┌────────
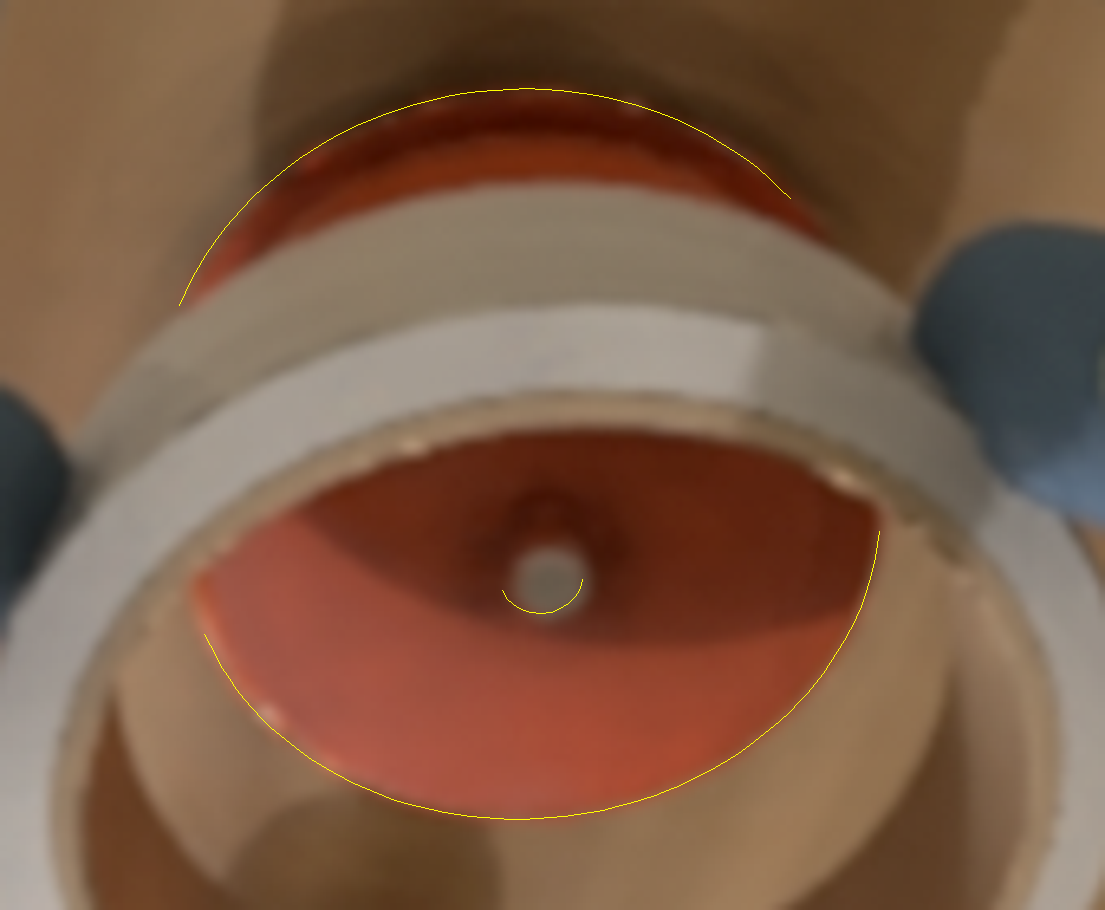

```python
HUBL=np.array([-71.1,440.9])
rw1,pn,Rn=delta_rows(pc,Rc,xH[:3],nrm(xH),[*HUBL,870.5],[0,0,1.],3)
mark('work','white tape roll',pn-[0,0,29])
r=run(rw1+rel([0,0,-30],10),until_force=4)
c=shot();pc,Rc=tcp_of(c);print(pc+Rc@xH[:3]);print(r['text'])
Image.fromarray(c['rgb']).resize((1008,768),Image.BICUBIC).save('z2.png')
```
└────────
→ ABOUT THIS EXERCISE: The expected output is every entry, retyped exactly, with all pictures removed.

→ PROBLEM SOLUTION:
```python
HUBL=np.array([-71.1,440.9])
rw1,pn,Rn=delta_rows(pc,Rc,xH[:3],nrm(xH),[*HUBL,870.5],[0,0,1.],3)
mark('work','white tape roll',pn-[0,0,29])
r=run(rw1+rel([0,0,-30],10),until_force=4)
c=shot();pc,Rc=tcp_of(c);print(pc+Rc@xH[:3]);print(r['text'])
Image.fromarray(c['rgb']).resize((1008,768),Image.BICUBIC).save('z2.png')
```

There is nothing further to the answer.